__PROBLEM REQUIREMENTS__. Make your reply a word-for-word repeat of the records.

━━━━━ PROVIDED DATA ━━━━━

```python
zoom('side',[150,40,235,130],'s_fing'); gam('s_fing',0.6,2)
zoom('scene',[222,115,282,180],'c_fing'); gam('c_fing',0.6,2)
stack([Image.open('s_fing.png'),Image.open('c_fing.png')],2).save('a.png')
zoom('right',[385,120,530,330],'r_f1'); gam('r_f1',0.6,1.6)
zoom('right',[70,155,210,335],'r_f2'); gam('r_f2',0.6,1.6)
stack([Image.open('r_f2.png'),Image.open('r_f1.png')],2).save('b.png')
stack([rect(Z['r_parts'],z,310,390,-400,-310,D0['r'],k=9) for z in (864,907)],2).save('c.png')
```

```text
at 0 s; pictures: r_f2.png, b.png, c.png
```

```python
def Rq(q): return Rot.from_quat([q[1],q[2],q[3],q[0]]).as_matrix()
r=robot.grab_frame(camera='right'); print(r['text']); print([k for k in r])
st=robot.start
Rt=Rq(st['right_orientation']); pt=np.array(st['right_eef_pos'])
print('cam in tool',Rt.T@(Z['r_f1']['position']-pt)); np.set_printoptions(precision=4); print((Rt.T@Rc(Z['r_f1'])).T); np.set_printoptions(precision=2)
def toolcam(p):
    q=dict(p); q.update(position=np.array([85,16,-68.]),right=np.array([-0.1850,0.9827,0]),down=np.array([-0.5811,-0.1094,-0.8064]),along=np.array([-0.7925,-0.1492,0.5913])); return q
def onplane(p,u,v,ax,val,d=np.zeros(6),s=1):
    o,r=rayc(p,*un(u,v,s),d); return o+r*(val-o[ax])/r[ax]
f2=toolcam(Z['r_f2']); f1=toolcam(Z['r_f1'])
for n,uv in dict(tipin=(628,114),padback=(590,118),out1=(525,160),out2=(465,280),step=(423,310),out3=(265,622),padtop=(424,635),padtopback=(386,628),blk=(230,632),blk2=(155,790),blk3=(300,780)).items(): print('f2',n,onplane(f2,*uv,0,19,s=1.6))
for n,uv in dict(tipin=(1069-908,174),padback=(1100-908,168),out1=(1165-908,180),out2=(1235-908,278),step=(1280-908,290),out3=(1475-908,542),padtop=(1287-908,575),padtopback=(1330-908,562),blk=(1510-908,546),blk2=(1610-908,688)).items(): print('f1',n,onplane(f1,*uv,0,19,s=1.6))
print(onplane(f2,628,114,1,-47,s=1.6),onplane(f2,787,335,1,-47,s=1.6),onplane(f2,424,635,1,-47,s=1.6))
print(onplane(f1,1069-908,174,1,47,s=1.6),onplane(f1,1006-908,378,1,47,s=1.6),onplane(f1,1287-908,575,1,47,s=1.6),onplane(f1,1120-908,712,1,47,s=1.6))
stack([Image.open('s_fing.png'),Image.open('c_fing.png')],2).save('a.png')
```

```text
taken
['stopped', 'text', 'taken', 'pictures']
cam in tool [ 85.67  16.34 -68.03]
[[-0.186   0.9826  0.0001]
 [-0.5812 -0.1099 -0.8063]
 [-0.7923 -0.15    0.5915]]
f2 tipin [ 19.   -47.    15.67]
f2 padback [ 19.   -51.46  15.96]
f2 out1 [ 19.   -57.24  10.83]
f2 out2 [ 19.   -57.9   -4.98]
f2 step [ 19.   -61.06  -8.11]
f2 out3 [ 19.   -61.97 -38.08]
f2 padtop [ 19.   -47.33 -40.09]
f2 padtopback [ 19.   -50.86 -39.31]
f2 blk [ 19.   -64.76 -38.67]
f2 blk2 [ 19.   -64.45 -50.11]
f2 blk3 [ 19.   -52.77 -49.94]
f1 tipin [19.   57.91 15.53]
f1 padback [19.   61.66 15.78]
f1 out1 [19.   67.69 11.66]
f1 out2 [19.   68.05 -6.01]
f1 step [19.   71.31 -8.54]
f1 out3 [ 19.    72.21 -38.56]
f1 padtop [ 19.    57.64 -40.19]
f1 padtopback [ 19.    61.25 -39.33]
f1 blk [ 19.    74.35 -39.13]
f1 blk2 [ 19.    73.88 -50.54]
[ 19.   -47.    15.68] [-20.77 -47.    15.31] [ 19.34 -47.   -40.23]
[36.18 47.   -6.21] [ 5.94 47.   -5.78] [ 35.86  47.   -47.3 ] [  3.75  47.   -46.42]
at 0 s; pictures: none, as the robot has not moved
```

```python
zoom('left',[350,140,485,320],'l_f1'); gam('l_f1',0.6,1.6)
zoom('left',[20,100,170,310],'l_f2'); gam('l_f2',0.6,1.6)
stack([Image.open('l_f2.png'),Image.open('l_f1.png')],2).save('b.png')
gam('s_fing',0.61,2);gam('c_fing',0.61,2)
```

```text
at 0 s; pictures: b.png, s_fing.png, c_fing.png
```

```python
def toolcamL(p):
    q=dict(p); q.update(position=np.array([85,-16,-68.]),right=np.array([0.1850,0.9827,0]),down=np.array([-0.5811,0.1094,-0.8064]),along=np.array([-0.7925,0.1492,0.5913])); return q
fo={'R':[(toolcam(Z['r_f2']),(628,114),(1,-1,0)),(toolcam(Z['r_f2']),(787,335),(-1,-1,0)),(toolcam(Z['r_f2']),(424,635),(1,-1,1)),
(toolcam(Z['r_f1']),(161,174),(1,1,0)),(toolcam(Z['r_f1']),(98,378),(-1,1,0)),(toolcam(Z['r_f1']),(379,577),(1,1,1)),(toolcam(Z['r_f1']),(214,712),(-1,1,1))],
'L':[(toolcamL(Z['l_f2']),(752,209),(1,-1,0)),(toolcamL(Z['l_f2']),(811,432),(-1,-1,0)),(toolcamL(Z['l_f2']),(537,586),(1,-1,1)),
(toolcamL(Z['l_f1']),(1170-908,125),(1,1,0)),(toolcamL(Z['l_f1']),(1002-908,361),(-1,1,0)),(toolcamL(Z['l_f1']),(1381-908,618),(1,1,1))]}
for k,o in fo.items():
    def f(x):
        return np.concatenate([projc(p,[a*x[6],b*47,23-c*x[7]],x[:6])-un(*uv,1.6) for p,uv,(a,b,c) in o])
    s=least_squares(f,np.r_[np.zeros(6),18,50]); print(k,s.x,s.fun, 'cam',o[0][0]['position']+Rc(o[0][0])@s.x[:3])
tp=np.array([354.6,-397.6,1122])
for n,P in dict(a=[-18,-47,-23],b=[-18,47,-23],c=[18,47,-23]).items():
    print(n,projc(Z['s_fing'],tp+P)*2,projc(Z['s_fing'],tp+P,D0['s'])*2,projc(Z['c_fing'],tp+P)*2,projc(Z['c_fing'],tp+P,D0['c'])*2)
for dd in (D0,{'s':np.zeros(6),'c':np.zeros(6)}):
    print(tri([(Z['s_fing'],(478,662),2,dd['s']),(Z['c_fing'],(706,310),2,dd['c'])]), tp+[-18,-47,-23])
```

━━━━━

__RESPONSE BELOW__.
```python
zoom('side',[150,40,235,130],'s_fing'); gam('s_fing',0.6,2)
zoom('scene',[222,115,282,180],'c_fing'); gam('c_fing',0.6,2)
stack([Image.open('s_fing.png'),Image.open('c_fing.png')],2).save('a.png')
zoom('right',[385,120,530,330],'r_f1'); gam('r_f1',0.6,1.6)
zoom('right',[70,155,210,335],'r_f2'); gam('r_f2',0.6,1.6)
stack([Image.open('r_f2.png'),Image.open('r_f1.png')],2).save('b.png')
stack([rect(Z['r_parts'],z,310,390,-400,-310,D0['r'],k=9) for z in (864,907)],2).save('c.png')
```

```text
at 0 s; pictures: r_f2.png, b.png, c.png
```

```python
def Rq(q): return Rot.from_quat([q[1],q[2],q[3],q[0]]).as_matrix()
r=robot.grab_frame(camera='right'); print(r['text']); print([k for k in r])
st=robot.start
Rt=Rq(st['right_orientation']); pt=np.array(st['right_eef_pos'])
print('cam in tool',Rt.T@(Z['r_f1']['position']-pt)); np.set_printoptions(precision=4); print((Rt.T@Rc(Z['r_f1'])).T); np.set_printoptions(precision=2)
def toolcam(p):
    q=dict(p); q.update(position=np.array([85,16,-68.]),right=np.array([-0.1850,0.9827,0]),down=np.array([-0.5811,-0.1094,-0.8064]),along=np.array([-0.7925,-0.1492,0.5913])); return q
def onplane(p,u,v,ax,val,d=np.zeros(6),s=1):
    o,r=rayc(p,*un(u,v,s),d); return o+r*(val-o[ax])/r[ax]
f2=toolcam(Z['r_f2']); f1=toolcam(Z['r_f1'])
for n,uv in dict(tipin=(628,114),padback=(590,118),out1=(525,160),out2=(465,280),step=(423,310),out3=(265,622),padtop=(424,635),padtopback=(386,628),blk=(230,632),blk2=(155,790),blk3=(300,780)).items(): print('f2',n,onplane(f2,*uv,0,19,s=1.6))
for n,uv in dict(tipin=(1069-908,174),padback=(1100-908,168),out1=(1165-908,180),out2=(1235-908,278),step=(1280-908,290),out3=(1475-908,542),padtop=(1287-908,575),padtopback=(1330-908,562),blk=(1510-908,546),blk2=(1610-908,688)).items(): print('f1',n,onplane(f1,*uv,0,19,s=1.6))
print(onplane(f2,628,114,1,-47,s=1.6),onplane(f2,787,335,1,-47,s=1.6),onplane(f2,424,635,1,-47,s=1.6))
print(onplane(f1,1069-908,174,1,47,s=1.6),onplane(f1,1006-908,378,1,47,s=1.6),onplane(f1,1287-908,575,1,47,s=1.6),onplane(f1,1120-908,712,1,47,s=1.6))
stack([Image.open('s_fing.png'),Image.open('c_fing.png')],2).save('a.png')
```

```text
taken
['stopped', 'text', 'taken', 'pictures']
cam in tool [ 85.67  16.34 -68.03]
[[-0.186   0.9826  0.0001]
 [-0.5812 -0.1099 -0.8063]
 [-0.7923 -0.15    0.5915]]
f2 tipin [ 19.   -47.    15.67]
f2 padback [ 19.   -51.46  15.96]
f2 out1 [ 19.   -57.24  10.83]
f2 out2 [ 19.   -57.9   -4.98]
f2 step [ 19.   -61.06  -8.11]
f2 out3 [ 19.   -61.97 -38.08]
f2 padtop [ 19.   -47.33 -40.09]
f2 padtopback [ 19.   -50.86 -39.31]
f2 blk [ 19.   -64.76 -38.67]
f2 blk2 [ 19.   -64.45 -50.11]
f2 blk3 [ 19.   -52.77 -49.94]
f1 tipin [19.   57.91 15.53]
f1 padback [19.   61.66 15.78]
f1 out1 [19.   67.69 11.66]
f1 out2 [19.   68.05 -6.01]
f1 step [19.   71.31 -8.54]
f1 out3 [ 19.    72.21 -38.56]
f1 padtop [ 19.    57.64 -40.19]
f1 padtopback [ 19.    61.25 -39.33]
f1 blk [ 19.    74.35 -39.13]
f1 blk2 [ 19.    73.88 -50.54]
[ 19.   -47.    15.68] [-20.77 -47.    15.31] [ 19.34 -47.   -40.23]
[36.18 47.   -6.21] [ 5.94 47.   -5.78] [ 35.86  47.   -47.3 ] [  3.75  47.   -46.42]
at 0 s; pictures: none, as the robot has not moved
```

```python
zoom('left',[350,140,485,320],'l_f1'); gam('l_f1',0.6,1.6)
zoom('left',[20,100,170,310],'l_f2'); gam('l_f2',0.6,1.6)
stack([Image.open('l_f2.png'),Image.open('l_f1.png')],2).save('b.png')
gam('s_fing',0.61,2);gam('c_fing',0.61,2)
```

```text
at 0 s; pictures: b.png, s_fing.png, c_fing.png
```

```python
def toolcamL(p):
    q=dict(p); q.update(position=np.array([85,-16,-68.]),right=np.array([0.1850,0.9827,0]),down=np.array([-0.5811,0.1094,-0.8064]),along=np.array([-0.7925,0.1492,0.5913])); return q
fo={'R':[(toolcam(Z['r_f2']),(628,114),(1,-1,0)),(toolcam(Z['r_f2']),(787,335),(-1,-1,0)),(toolcam(Z['r_f2']),(424,635),(1,-1,1)),
(toolcam(Z['r_f1']),(161,174),(1,1,0)),(toolcam(Z['r_f1']),(98,378),(-1,1,0)),(toolcam(Z['r_f1']),(379,577),(1,1,1)),(toolcam(Z['r_f1']),(214,712),(-1,1,1))],
'L':[(toolcamL(Z['l_f2']),(752,209),(1,-1,0)),(toolcamL(Z['l_f2']),(811,432),(-1,-1,0)),(toolcamL(Z['l_f2']),(537,586),(1,-1,1)),
(toolcamL(Z['l_f1']),(1170-908,125),(1,1,0)),(toolcamL(Z['l_f1']),(1002-908,361),(-1,1,0)),(toolcamL(Z['l_f1']),(1381-908,618),(1,1,1))]}
for k,o in fo.items():
    def f(x):
        return np.concatenate([projc(p,[a*x[6],b*47,23-c*x[7]],x[:6])-un(*uv,1.6) for p,uv,(a,b,c) in o])
    s=least_squares(f,np.r_[np.zeros(6),18,50]); print(k,s.x,s.fun, 'cam',o[0][0]['position']+Rc(o[0][0])@s.x[:3])
tp=np.array([354.6,-397.6,1122])
for n,P in dict(a=[-18,-47,-23],b=[-18,47,-23],c=[18,47,-23]).items():
    print(n,projc(Z['s_fing'],tp+P)*2,projc(Z['s_fing'],tp+P,D0['s'])*2,projc(Z['c_fing'],tp+P)*2,projc(Z['c_fing'],tp+P,D0['c'])*2)
for dd in (D0,{'s':np.zeros(6),'c':np.zeros(6)}):
    print(tri([(Z['s_fing'],(478,662),2,dd['s']),(Z['c_fing'],(706,310),2,dd['c'])]), tp+[-18,-47,-23])
```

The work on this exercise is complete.